Lipoprotein is the most exuberant molecule present in gram-negative cells (about 700,000 molecules per 1 cell).

The outer membrane has its inner and outer leaflets.

Inner leaflet is organized similarly to the cytoplasmic membrane. The outer leaflet is composed of lipopolysaccharide (LPS) molecules. Therefore, these leaflets are asymmetrical in structure and their activity is substantially different from standard cytoplasmic membrane.

Unlike typical biologic membranes, outer membrane demonstrates the evident capacity of exclusion of hydrophobic molecules. It is non-ordinary trait for the membrane and helps to protect microbial cells such as enterobacteria from surface-active agents (bile salts and others).

Lipid part of outer membrane is also poorly permeable for hydrophilic molecules. Nevertheless, it has a large set of channels made of special proteins porins that foster passive diffusion of hydrophilic substances with low molecular weight (ions, carbohydrates, amino acids, etc.). In the same vein, the outer membrane is a serious barrier for entry of antibiotic molecules; the latter supports enhanced antibiotic resistance of gram-negative microbial cells.

The level of permeability of the outer membrane strongly depends on species of gram-negative bacteria. For instance, outstanding antibiotic resistance of Pseudomonas aeruginosa is maintained in part by very low permeability of the outer membrane, about 100 times less than membrane permeability of E. coli.

The lipopolysaccharide or LPS of gram-negative bacteria is composed of three parts: central uniform polysaccharide core connected with lipid A on bottom side and with external variable polysaccharide chains generally known as O-antigen. Complex lipid that is called lipid A is attached to inner leaflet of outer membrane by hydrophobic interactions. It is formed within cytoplasmic membrane with next transportation towards the outer membrane. Next it becomes linked to bacterial polysaccharide core.

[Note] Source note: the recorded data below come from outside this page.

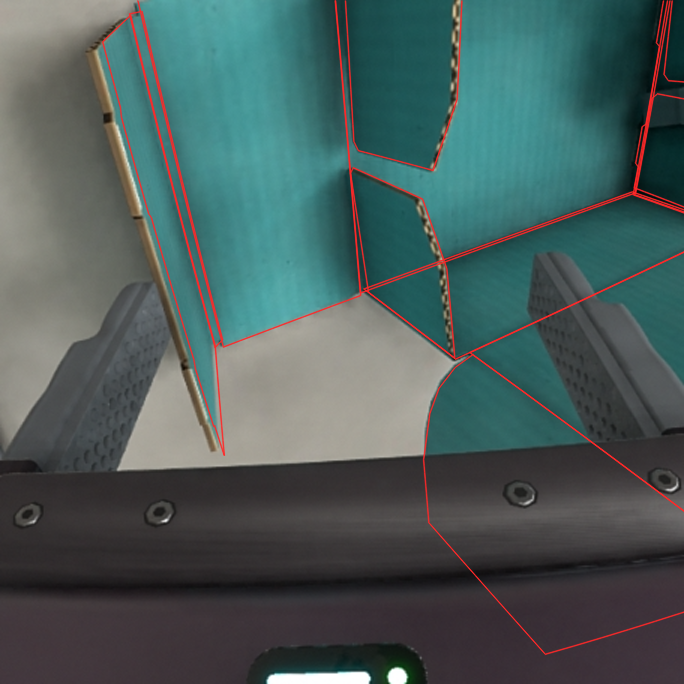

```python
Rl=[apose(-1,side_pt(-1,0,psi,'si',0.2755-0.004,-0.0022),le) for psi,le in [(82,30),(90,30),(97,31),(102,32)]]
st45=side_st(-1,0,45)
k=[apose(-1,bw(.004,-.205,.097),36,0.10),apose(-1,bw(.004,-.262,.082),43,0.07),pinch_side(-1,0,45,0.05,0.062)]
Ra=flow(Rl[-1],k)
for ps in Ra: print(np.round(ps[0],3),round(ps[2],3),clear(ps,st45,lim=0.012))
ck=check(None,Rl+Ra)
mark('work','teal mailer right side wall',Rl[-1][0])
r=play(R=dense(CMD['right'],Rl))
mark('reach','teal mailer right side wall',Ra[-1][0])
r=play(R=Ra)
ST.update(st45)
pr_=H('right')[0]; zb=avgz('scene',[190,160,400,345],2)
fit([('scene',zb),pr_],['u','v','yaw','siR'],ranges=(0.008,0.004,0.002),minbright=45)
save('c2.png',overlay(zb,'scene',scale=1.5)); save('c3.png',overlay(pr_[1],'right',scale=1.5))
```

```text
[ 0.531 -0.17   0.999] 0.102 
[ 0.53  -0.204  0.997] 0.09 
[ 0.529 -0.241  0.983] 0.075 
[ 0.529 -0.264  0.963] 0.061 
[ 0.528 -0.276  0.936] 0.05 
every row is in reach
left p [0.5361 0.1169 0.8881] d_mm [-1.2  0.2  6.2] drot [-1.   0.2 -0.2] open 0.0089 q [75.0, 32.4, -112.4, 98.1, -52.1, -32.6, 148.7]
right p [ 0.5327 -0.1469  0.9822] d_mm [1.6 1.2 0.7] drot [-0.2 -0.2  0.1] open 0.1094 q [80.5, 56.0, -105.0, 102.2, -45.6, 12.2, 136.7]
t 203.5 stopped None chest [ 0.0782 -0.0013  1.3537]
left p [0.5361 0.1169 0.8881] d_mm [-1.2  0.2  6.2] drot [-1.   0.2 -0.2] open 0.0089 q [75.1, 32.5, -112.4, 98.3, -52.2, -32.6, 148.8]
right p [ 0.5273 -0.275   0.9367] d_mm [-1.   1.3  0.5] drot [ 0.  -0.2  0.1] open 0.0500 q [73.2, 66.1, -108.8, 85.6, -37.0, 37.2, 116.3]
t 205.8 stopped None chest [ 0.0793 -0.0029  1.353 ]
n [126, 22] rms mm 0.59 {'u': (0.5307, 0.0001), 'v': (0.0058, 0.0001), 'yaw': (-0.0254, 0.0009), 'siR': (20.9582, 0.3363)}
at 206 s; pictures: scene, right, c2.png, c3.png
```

Lipid A is responsible for high toxicity of LPS for mammals. LPS as endotoxin of gram-negative bacteria retains its toxic activity after degradation of bacterial cell.

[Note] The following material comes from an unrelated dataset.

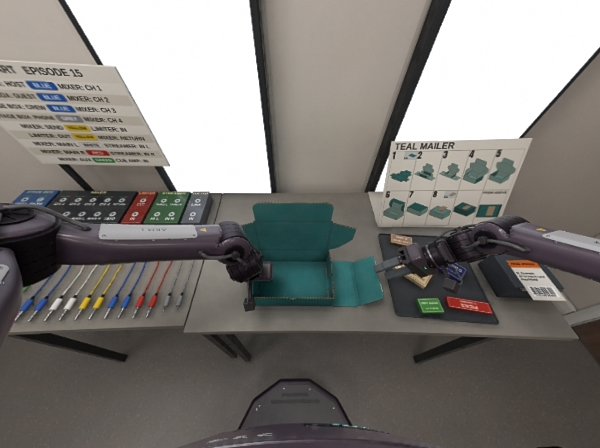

The polysaccharide core has very similar composition in all gram-negative bacteria that possess LPS.

Terminal polysaccharide chains, which are composed of variable oligosaccharide residues, play a role of major surface antigen of gram-negative bacteria. Taken together, they are termed as O-antigen. Bacterial antigenic specificity largely depends on oligosaccharide repeatitive units that form the external layer of hydrophilic polysaccharides covering bacterial cells.

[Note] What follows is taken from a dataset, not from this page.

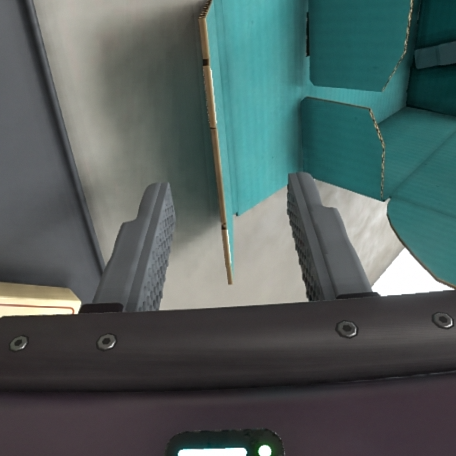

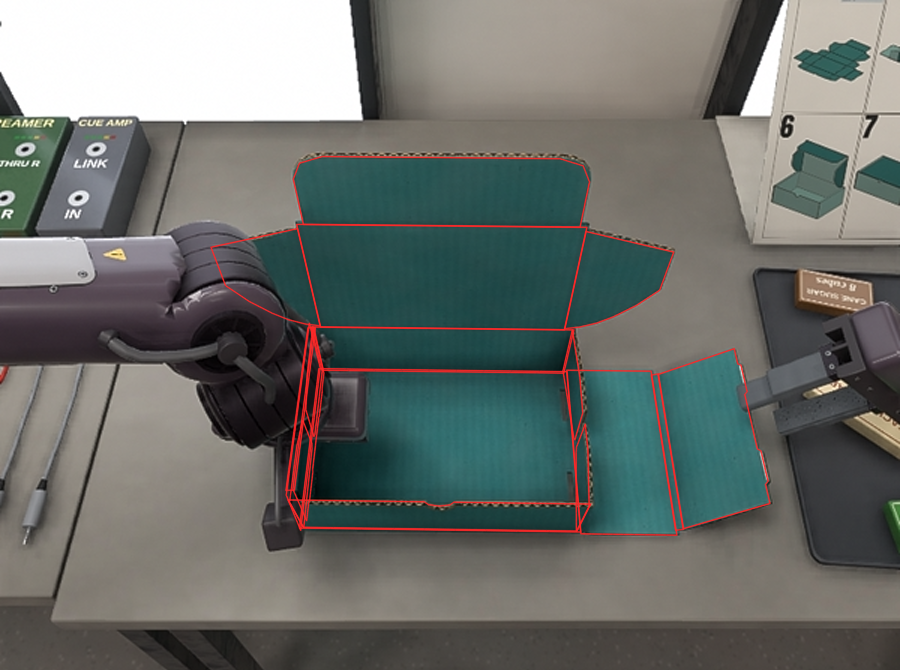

The total number of polysaccharide antigenic variations is extremely high (eg, more than 2500 for Salmonella enterica species).

Also LPS supports proper activity of many proteins located within the outer membrane.

Bacterial cells carry special hydrolytic enzymes, or autolysins, that destroy their own peptidoglycan. They comprise peptidases, amidases, and glycosidases. Autolysins actively impact on cell growth and division. They perform degradation and lysis of bacterial cell after its death (autolysis).

Bacteria can lose the cell wall under various external influences. Gram-positive bacteria become lack of the cell wall by treatment of antibiotics, inhibiting cell wall synthesis (eg, beta-lactams) or by lysozyme action. The resulting cells deprived of the cell wall are named as protoplasts. Usually they are spherical in shape, and without capability to next cellular division.

In gram-negative bacteria the degradation of the cell wall ordinarily leads to formation of spheroplasts. Spheroplasts only partially lose their cell walls.

Another particular morphological variations of microorganisms were disignated as L-forms. They look like protoplasts, making spherical or thread-like structures without cell wall. L-forms were discovered in 1935 at the Lister Institute in Great Britain. They are actively generated under the influence of penicillins or in some cases of the division of bacterial cells.

Despite L-forms of bacteria closely resemble protoplasts, they are capable of reproducing and may reverse to initial vegetative state. As deprived of the cell wall, L-forms display increased resistance to several groups of antibiotics. Thus, they are able to extend the infectious process resulting in chronic forms of infection.